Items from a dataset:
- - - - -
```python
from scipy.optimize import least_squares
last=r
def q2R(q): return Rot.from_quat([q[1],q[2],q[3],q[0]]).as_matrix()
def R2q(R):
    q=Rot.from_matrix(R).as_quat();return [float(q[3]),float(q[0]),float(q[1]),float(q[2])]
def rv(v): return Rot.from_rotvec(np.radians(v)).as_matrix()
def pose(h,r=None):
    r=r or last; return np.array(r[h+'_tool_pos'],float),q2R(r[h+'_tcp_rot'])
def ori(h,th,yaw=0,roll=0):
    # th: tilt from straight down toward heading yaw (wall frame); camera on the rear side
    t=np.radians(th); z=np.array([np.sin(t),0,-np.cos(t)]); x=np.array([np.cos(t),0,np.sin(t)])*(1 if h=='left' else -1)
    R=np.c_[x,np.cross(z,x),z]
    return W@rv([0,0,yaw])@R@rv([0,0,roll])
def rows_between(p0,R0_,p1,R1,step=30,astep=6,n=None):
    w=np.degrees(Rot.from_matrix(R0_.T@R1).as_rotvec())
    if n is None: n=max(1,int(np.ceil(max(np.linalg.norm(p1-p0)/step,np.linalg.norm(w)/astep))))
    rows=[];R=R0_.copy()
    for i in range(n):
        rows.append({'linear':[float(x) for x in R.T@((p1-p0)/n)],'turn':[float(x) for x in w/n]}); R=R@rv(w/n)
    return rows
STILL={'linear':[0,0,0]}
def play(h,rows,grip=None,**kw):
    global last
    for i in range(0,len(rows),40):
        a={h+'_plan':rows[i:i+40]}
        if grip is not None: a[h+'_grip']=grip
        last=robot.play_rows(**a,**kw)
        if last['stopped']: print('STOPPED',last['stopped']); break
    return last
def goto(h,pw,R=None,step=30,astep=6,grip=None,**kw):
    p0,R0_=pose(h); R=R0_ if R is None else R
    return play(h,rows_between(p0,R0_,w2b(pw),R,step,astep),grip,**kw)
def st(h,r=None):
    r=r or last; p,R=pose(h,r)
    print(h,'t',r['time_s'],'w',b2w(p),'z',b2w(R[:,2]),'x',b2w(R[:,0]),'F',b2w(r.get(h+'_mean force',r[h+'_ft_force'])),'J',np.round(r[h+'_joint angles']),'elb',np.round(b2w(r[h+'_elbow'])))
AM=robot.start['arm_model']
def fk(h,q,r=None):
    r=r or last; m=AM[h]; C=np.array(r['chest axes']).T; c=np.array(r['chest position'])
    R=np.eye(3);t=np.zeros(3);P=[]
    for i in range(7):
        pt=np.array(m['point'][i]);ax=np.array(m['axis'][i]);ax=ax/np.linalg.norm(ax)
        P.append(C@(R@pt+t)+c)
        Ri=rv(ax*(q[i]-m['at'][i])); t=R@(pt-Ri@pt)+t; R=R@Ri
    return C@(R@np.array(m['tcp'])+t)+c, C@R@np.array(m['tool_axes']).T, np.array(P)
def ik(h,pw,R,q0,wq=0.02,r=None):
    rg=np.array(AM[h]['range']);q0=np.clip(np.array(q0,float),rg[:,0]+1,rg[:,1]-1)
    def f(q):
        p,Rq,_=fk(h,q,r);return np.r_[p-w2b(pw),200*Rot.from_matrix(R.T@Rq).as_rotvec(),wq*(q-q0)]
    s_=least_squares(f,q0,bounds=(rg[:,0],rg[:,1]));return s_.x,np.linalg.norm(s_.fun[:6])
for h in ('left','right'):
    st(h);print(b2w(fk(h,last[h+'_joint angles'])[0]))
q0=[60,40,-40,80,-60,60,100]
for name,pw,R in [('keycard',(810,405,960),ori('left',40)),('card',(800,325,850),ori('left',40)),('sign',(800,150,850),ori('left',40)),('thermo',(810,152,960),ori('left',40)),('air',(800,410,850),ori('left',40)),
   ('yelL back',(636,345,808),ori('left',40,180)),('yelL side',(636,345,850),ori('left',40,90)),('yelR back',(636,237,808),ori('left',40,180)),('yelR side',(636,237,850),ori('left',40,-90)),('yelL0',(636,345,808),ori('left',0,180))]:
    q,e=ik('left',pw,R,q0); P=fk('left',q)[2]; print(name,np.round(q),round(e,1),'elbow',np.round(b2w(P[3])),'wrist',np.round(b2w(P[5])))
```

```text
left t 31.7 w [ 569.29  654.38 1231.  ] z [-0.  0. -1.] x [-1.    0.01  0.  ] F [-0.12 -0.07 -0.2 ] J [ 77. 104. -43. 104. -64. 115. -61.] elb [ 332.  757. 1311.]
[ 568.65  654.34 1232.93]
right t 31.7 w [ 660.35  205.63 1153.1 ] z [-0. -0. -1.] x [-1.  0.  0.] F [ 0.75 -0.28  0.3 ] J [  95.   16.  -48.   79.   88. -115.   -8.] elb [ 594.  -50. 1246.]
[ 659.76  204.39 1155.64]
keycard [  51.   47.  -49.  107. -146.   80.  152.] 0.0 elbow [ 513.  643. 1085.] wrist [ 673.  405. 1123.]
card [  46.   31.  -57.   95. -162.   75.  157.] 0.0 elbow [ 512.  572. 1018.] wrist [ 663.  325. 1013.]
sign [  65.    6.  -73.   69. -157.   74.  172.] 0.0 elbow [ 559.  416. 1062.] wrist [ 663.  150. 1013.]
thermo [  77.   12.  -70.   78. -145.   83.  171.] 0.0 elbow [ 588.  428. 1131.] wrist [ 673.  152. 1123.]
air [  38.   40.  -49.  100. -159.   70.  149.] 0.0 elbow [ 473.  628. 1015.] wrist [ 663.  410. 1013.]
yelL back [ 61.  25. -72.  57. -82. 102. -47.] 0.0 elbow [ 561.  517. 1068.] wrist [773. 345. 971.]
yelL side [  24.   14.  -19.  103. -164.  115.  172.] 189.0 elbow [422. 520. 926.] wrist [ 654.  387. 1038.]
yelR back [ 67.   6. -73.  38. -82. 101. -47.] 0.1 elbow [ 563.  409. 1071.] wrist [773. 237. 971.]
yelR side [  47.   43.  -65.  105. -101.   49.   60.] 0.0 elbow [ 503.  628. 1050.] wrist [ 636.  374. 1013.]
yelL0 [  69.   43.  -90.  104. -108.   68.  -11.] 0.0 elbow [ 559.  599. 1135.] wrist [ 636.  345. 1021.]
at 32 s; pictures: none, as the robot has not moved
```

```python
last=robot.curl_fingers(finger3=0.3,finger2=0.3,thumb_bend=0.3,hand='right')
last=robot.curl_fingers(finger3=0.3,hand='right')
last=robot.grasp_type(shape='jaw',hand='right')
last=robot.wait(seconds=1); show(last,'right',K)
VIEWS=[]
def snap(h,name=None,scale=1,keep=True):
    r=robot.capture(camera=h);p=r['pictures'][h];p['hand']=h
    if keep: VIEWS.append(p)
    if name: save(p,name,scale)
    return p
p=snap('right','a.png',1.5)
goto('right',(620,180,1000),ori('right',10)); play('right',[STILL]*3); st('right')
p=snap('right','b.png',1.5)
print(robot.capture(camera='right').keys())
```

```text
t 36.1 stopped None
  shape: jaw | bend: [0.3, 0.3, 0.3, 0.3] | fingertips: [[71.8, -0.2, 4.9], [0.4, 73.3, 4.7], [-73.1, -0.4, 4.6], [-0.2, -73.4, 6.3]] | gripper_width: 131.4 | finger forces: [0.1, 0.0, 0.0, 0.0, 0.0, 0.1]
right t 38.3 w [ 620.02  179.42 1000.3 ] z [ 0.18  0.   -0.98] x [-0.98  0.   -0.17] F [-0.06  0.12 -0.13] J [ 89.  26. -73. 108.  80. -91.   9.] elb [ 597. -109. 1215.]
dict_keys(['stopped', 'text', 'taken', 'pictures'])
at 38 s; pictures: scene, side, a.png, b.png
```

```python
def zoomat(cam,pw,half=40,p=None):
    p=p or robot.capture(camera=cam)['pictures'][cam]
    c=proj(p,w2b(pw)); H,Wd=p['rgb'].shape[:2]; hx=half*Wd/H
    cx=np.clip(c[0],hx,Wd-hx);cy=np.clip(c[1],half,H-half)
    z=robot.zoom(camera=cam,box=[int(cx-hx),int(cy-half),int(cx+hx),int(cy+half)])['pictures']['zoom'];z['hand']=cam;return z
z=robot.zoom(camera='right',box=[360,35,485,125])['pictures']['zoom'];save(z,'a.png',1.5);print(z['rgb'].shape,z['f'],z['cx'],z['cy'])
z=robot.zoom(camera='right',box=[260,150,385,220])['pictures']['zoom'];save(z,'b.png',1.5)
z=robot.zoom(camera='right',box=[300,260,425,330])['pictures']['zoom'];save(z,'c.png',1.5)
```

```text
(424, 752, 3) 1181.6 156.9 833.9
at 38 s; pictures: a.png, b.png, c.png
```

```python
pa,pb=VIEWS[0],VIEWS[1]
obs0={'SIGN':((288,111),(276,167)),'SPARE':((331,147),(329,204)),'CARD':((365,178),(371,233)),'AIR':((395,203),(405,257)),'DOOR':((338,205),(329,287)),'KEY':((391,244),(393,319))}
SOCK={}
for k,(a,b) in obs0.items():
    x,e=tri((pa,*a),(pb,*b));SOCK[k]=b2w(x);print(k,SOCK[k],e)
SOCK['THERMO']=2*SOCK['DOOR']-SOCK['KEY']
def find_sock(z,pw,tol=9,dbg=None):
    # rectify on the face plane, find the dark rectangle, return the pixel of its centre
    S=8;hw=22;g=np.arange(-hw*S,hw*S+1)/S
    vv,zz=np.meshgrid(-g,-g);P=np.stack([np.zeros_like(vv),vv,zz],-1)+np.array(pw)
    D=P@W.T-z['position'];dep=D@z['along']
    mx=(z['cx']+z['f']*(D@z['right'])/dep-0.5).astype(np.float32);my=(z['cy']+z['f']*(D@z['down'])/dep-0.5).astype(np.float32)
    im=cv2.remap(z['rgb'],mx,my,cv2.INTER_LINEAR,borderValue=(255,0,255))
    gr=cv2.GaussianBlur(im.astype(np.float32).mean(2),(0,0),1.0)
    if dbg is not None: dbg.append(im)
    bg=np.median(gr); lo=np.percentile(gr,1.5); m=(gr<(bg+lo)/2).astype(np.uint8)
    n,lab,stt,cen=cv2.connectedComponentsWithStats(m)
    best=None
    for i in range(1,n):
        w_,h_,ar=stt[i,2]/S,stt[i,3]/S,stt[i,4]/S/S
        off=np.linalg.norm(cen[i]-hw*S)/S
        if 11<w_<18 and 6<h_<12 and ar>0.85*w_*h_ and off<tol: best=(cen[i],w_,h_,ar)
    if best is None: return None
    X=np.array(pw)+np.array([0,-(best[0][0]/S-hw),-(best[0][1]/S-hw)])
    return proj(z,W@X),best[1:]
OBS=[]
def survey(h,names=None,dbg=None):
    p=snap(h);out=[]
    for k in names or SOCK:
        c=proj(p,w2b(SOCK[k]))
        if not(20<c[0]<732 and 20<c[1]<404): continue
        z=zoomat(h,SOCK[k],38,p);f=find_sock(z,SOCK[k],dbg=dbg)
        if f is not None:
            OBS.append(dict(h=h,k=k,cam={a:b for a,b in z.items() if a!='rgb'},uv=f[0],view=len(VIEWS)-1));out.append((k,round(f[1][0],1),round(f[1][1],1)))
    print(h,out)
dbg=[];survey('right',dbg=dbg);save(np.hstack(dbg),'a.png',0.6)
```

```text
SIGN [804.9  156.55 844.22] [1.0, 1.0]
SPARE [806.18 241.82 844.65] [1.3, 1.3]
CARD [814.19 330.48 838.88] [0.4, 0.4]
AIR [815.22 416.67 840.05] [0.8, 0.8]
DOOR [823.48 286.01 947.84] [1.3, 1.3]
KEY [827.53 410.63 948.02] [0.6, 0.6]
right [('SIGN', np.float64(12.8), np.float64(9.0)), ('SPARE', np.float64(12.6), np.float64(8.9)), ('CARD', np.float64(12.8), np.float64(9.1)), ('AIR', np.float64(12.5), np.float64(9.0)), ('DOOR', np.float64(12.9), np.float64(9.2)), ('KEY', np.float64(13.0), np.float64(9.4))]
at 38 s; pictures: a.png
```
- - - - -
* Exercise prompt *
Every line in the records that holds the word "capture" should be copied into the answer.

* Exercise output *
    r=robot.capture(camera=h);p=r['pictures'][h];p['hand']=h
print(robot.capture(camera='right').keys())
    p=p or robot.capture(camera=cam)['pictures'][cam]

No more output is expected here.